The pipeline begins by disassembling contract bytecode according to the EVM specification and partitioning the instruction stream into basic blocks—continuous sequences with a single entry and exit point, delimited by control‑flow instructions such as JUMP, JUMPI, STOP, REVERT, and RETURN. By analyzing jump targets, a complete Control Flow Graph (CFG) is constructed, capturing the exact execution flow of the contract. The CFG is exported in DOT format for downstream processing.

AtomGraph then extracts two heterogeneous modalities from the CFG: (1) a structural modality using Node2Vec to embed the topological relationships among basic blocks, and (2) a semantic modality using Word2Vec to embed opcode sequences within each block. Both embeddings are L2‑normalized before fusion. An adaptive weighted fusion mechanism linearly combines the two vectors as V_fused = α·V_struct + β·V_semantic, subject to α + β = 1. The weights α and β are learned by minimizing validation loss, allowing the model to dynamically emphasize the more informative modality for a given contract. This adaptive fusion outperforms naïve concatenation by 6.4 % in F1 score.

The fused node features are fed into a multi‑layer Graph Convolutional Network (GCN). Each GCN layer follows the propagation rule H^{(l+1)} = σ(Ď^{-1/2}ÂĎ^{-1/2} H^{(l)} W^{(l)}), where  = A + I adds self‑loops, Ď is the degree matrix, σ is a non‑linear activation, and W^{(l)} are trainable weights. Training employs the AdamW optimizer with a dynamic learning‑rate schedule, focus loss to prioritize hard examples, class‑weighting to address imbalance, data augmentation, dropout, and gradient clipping for stability.

Experiments were conducted on a curated dataset of 1,880 contracts (837 benign, 1,043 atomicity‑violating) derived from SmartBugs Wild and DAppSCAN, split 90 %/10 % for training/testing. AtomGraph achieved 96.88 % accuracy, 98.27 % recall, 96.00 % precision, 96.97 % F1, and a false‑positive rate of only 0.05 %. Compared against ten state‑of‑the‑art tools—including static analyzers (Conkas, Vandal), symbolic execution engines (Mythril, Oyente), and pattern‑matching systems (Securify)—AtomGraph consistently outperformed them, especially in recall while maintaining a low FPR.
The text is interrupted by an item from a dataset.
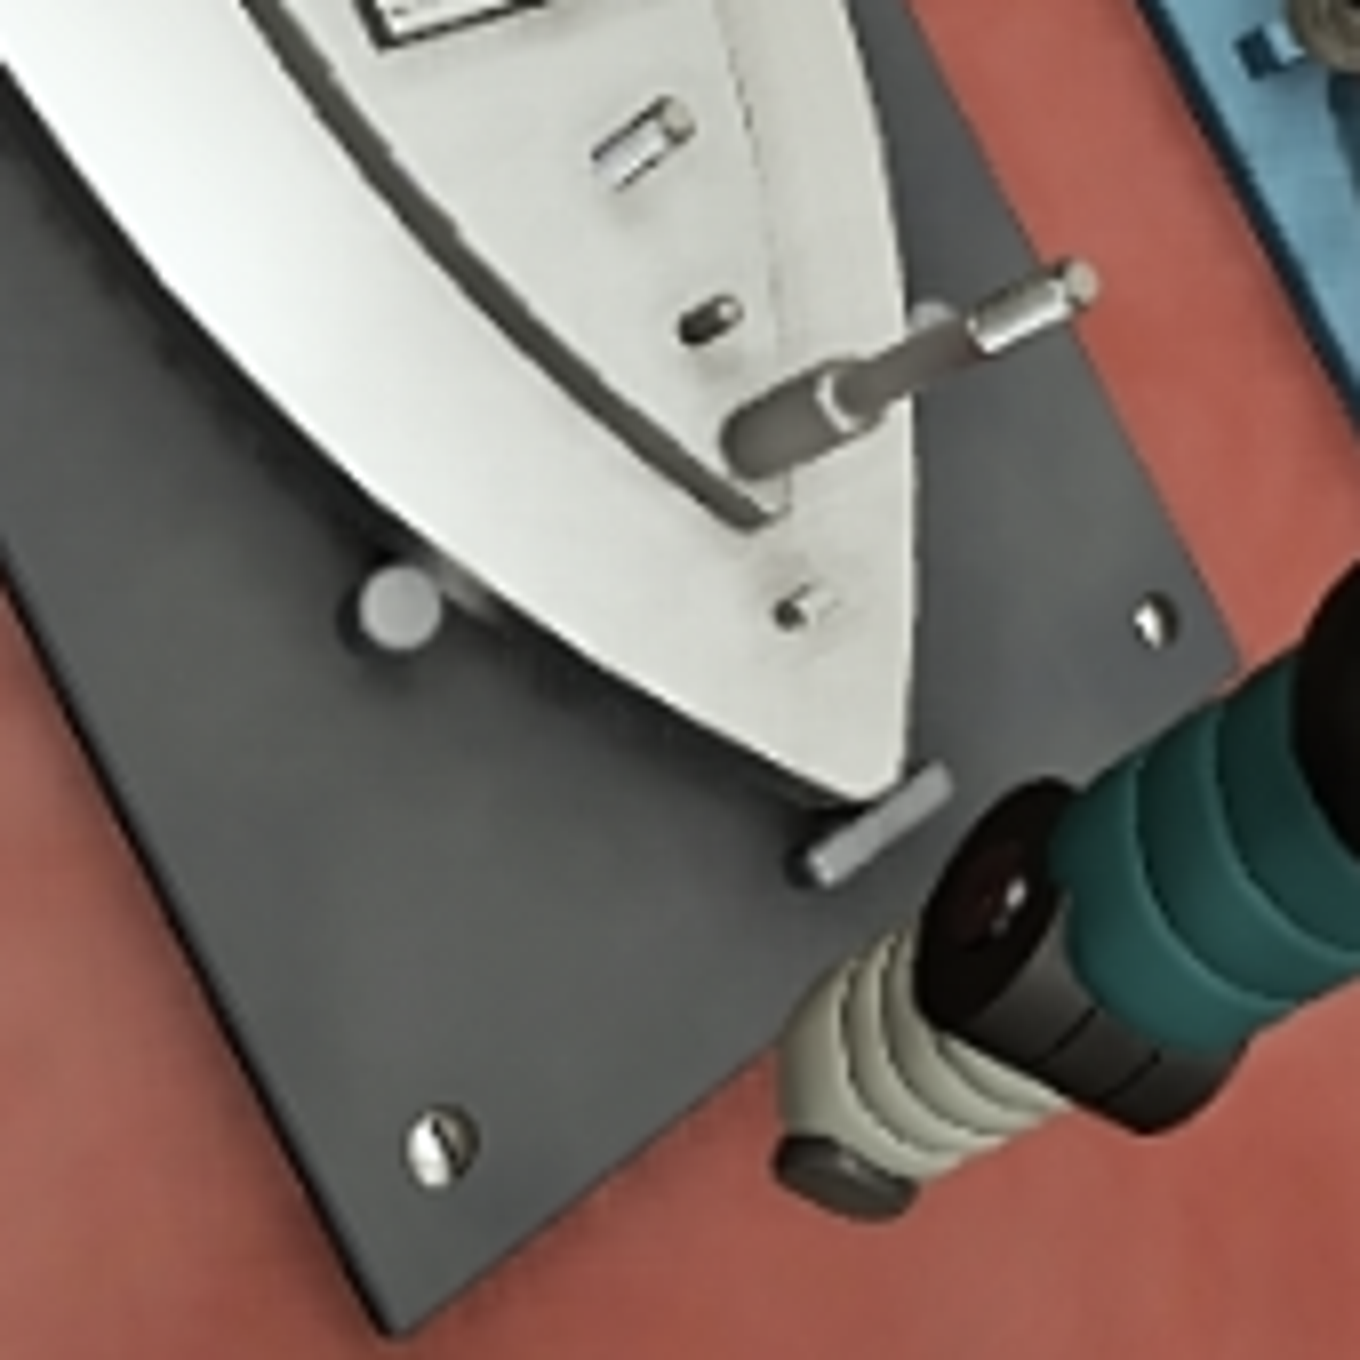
Performance profiling on an NVIDIA GTX 4070 Ti GPU and an Intel i9‑13900KF CPU showed inference times in the order of a few hundred milliseconds per contract, making the approach viable for both batch and near‑real‑time analysis. The authors also released the source code and experimental data to ensure reproducibility.

Key contributions are: (1) the first systematic study of atomicity‑violation detection in smart contracts, (2) a multimodal learning architecture that jointly leverages CFG topology and opcode semantics, (3) an adaptive weighted fusion mechanism that dynamically balances modalities, (4) empirical validation achieving near‑perfect detection metrics, and (5) open‑source artifacts for community use.

Future work will extend AtomGraph to cross‑contract interaction graphs, support multiple blockchain platforms, and explore reinforcement‑learning‑based detection policies to further improve scalability and robustness.